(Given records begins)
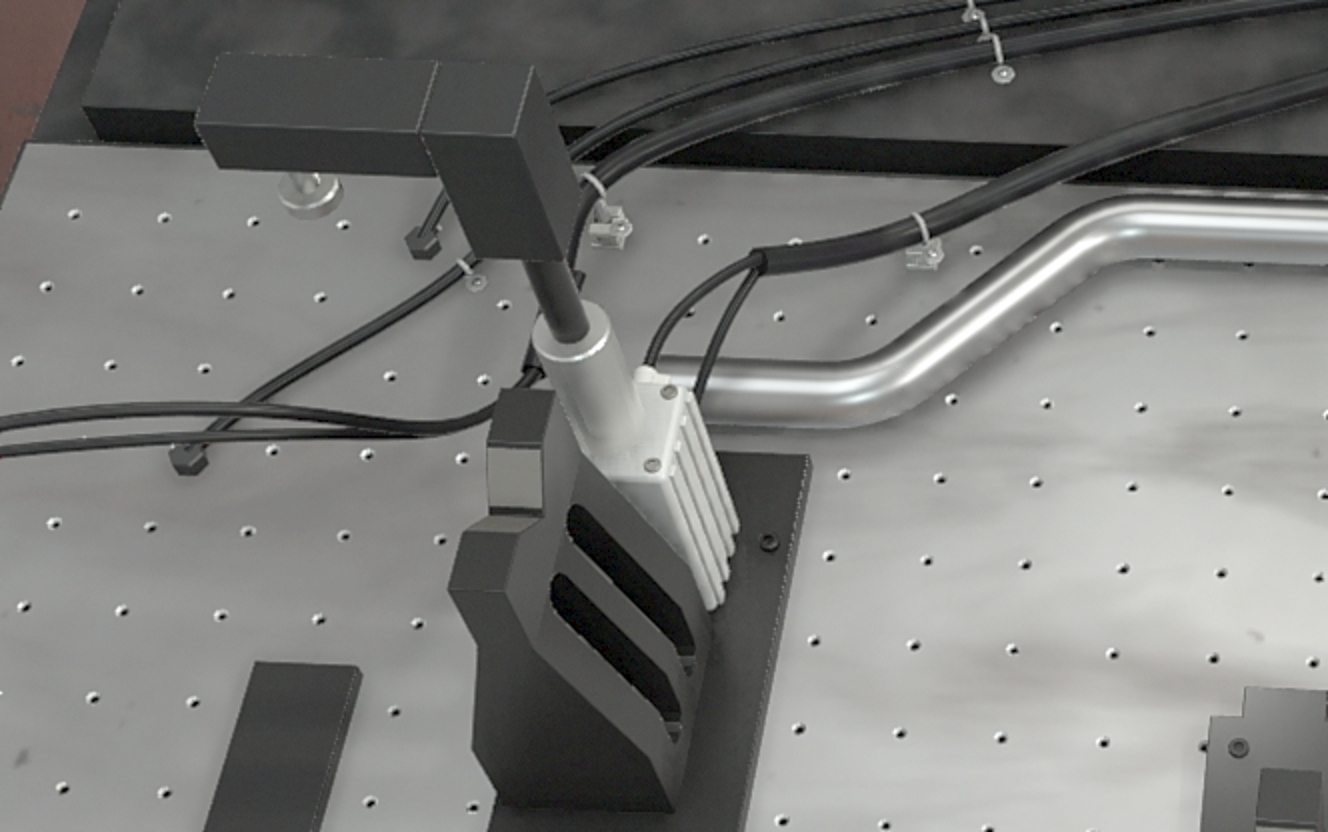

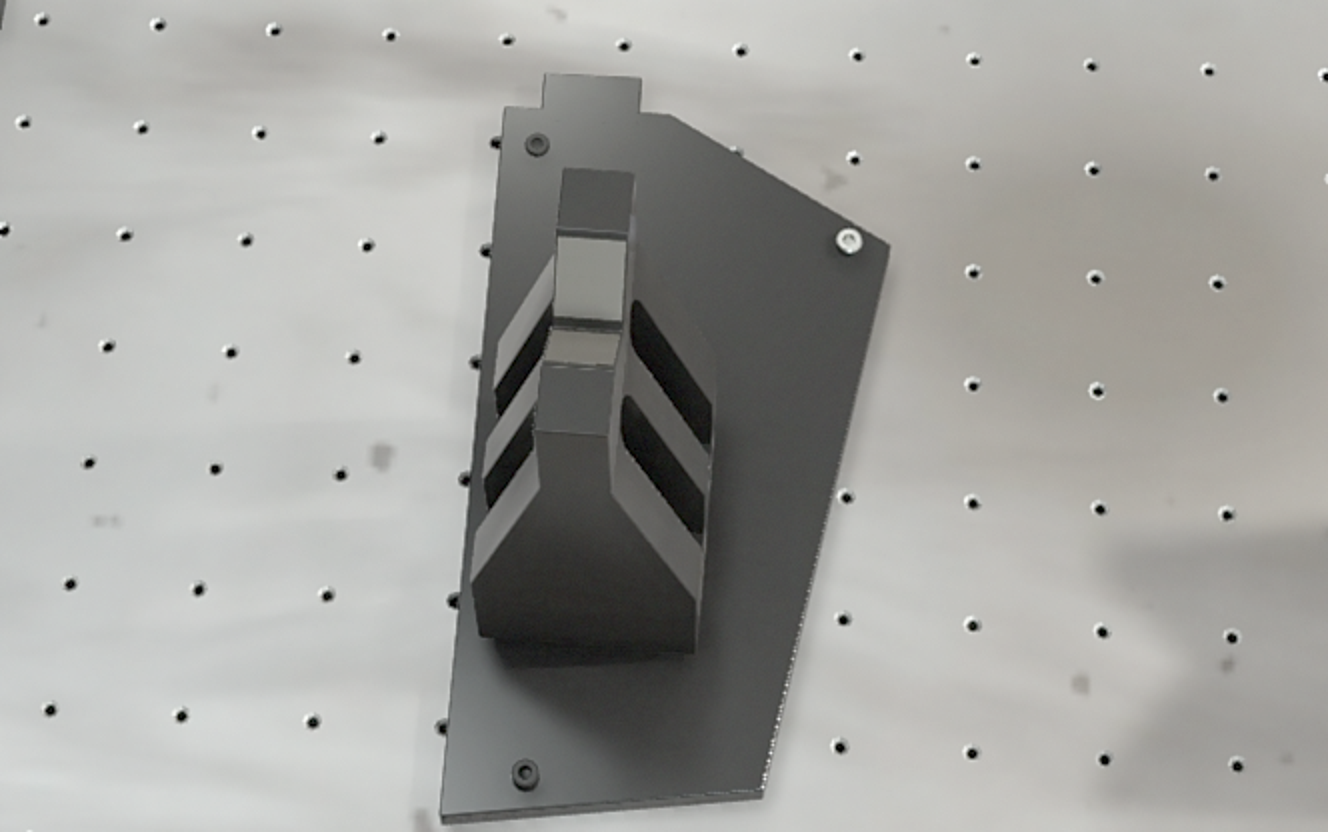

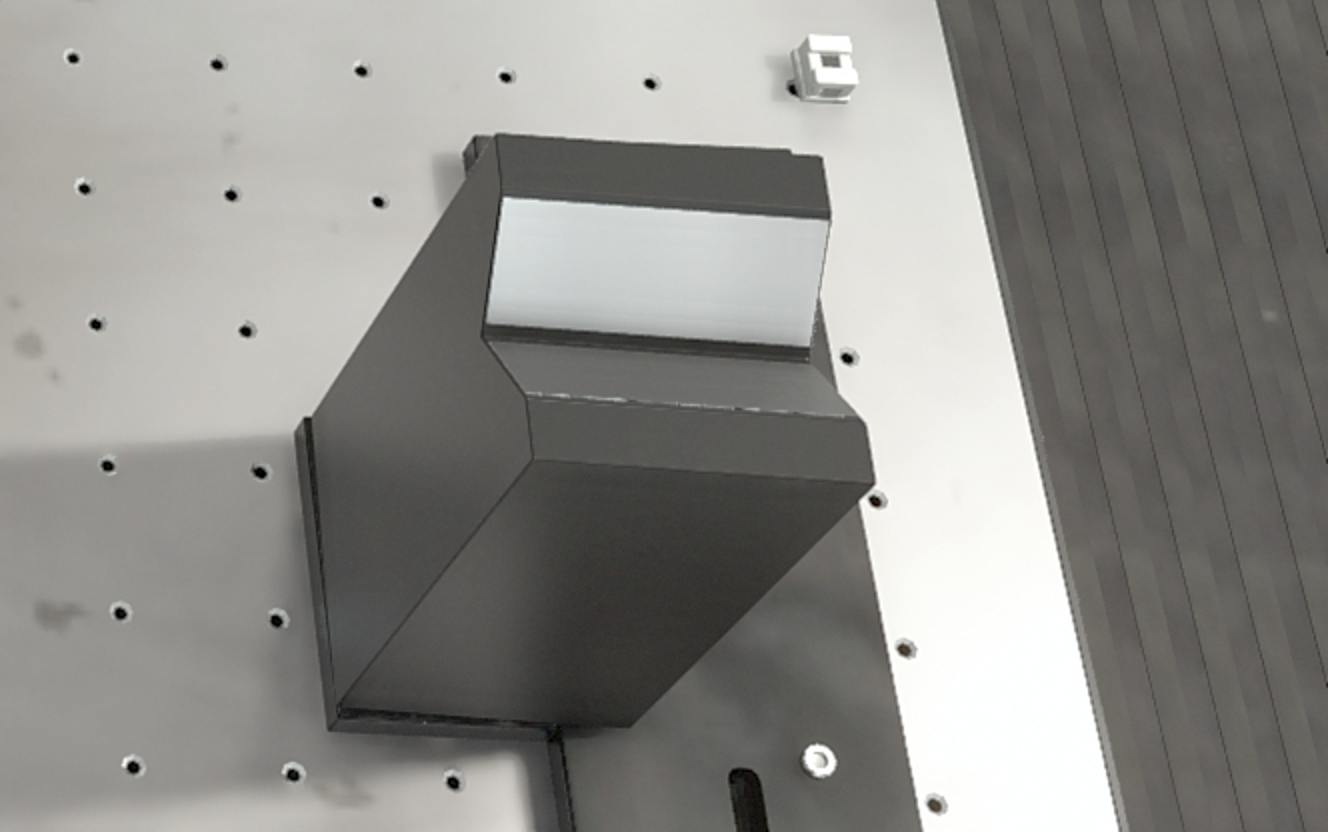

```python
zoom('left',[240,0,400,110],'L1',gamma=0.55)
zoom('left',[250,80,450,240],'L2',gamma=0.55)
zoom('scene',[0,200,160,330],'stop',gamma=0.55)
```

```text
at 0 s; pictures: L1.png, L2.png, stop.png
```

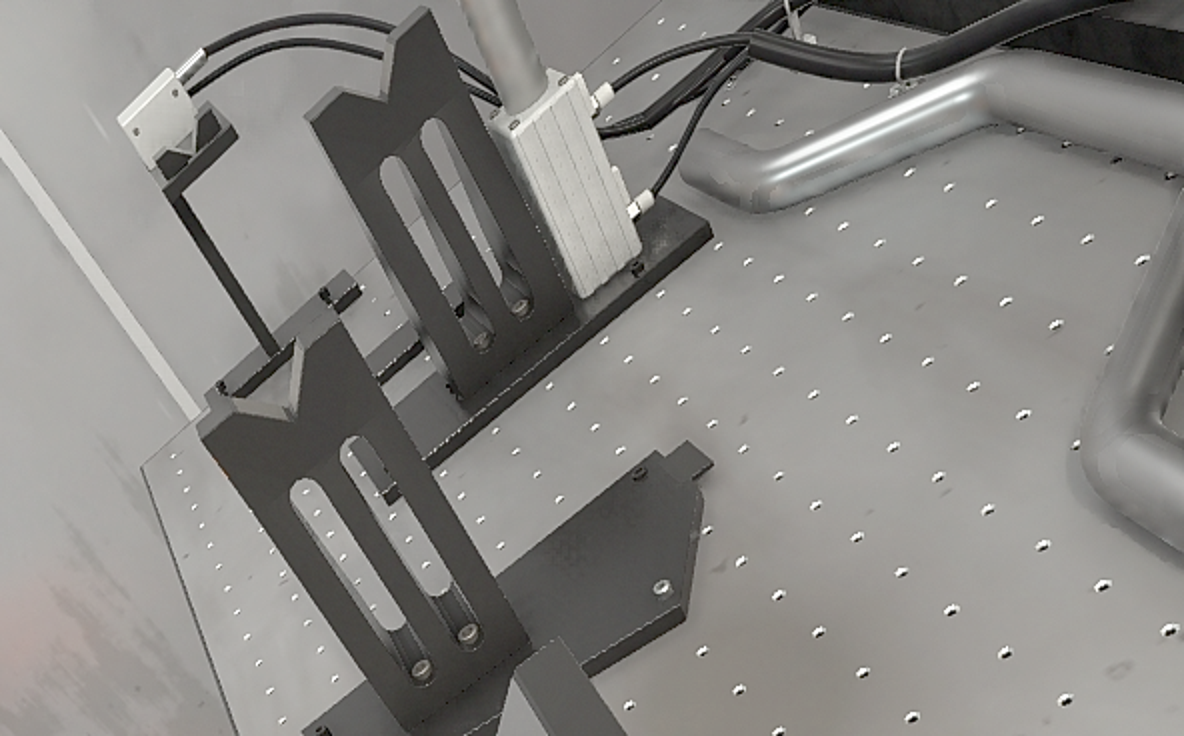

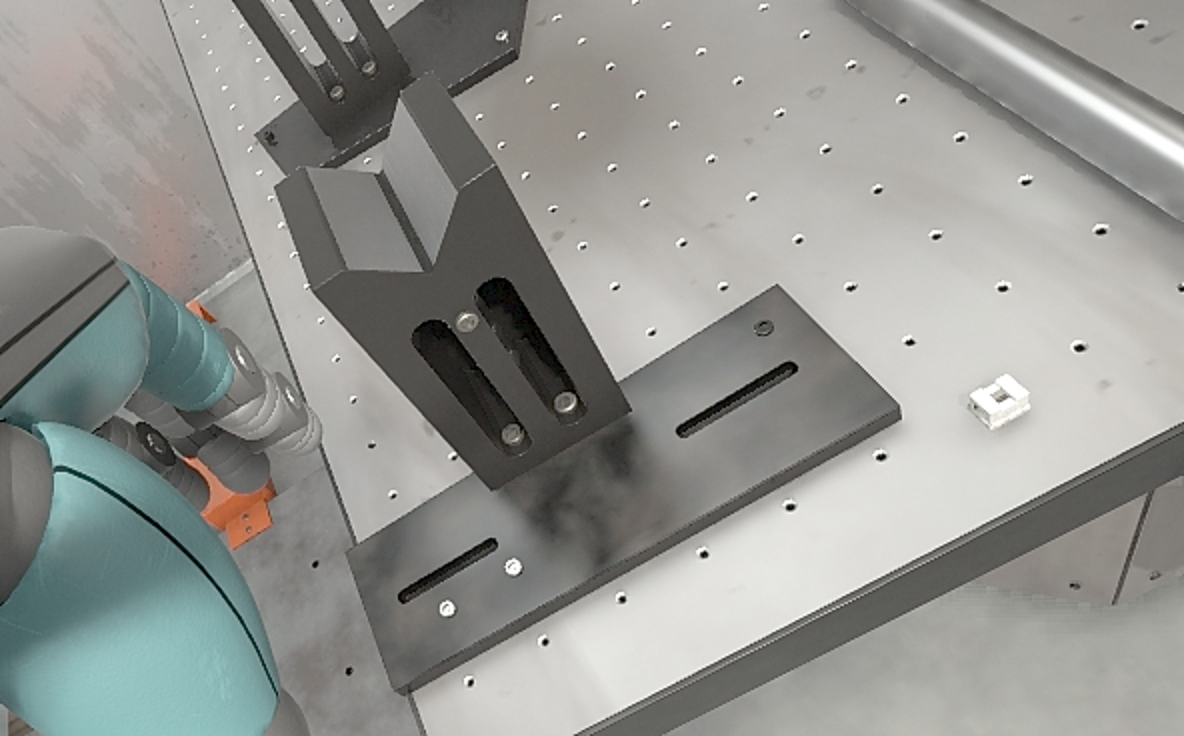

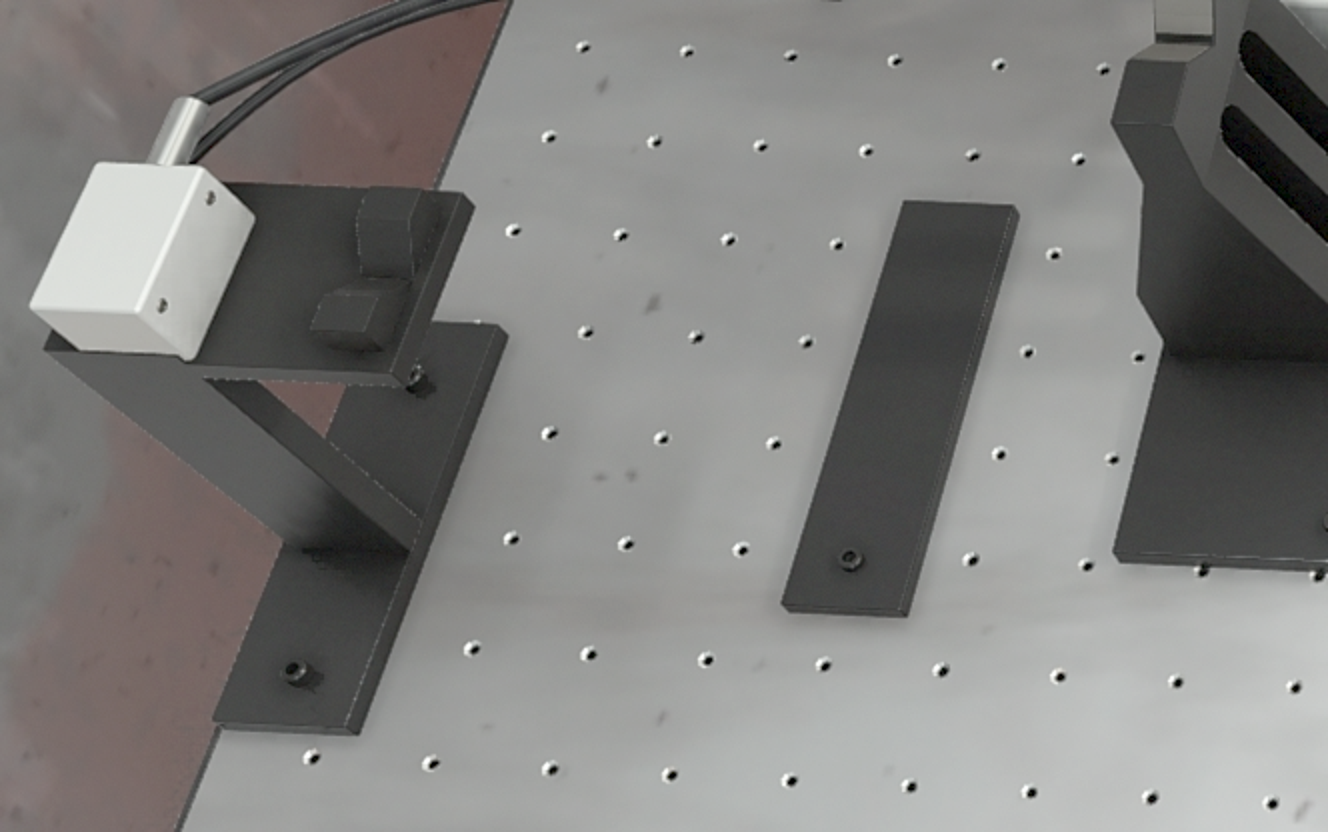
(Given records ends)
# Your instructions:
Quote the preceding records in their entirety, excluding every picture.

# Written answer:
```python
zoom('left',[240,0,400,110],'L1',gamma=0.55)
zoom('left',[250,80,450,240],'L2',gamma=0.55)
zoom('scene',[0,200,160,330],'stop',gamma=0.55)
```

```text
at 0 s; pictures: L1.png, L2.png, stop.png
```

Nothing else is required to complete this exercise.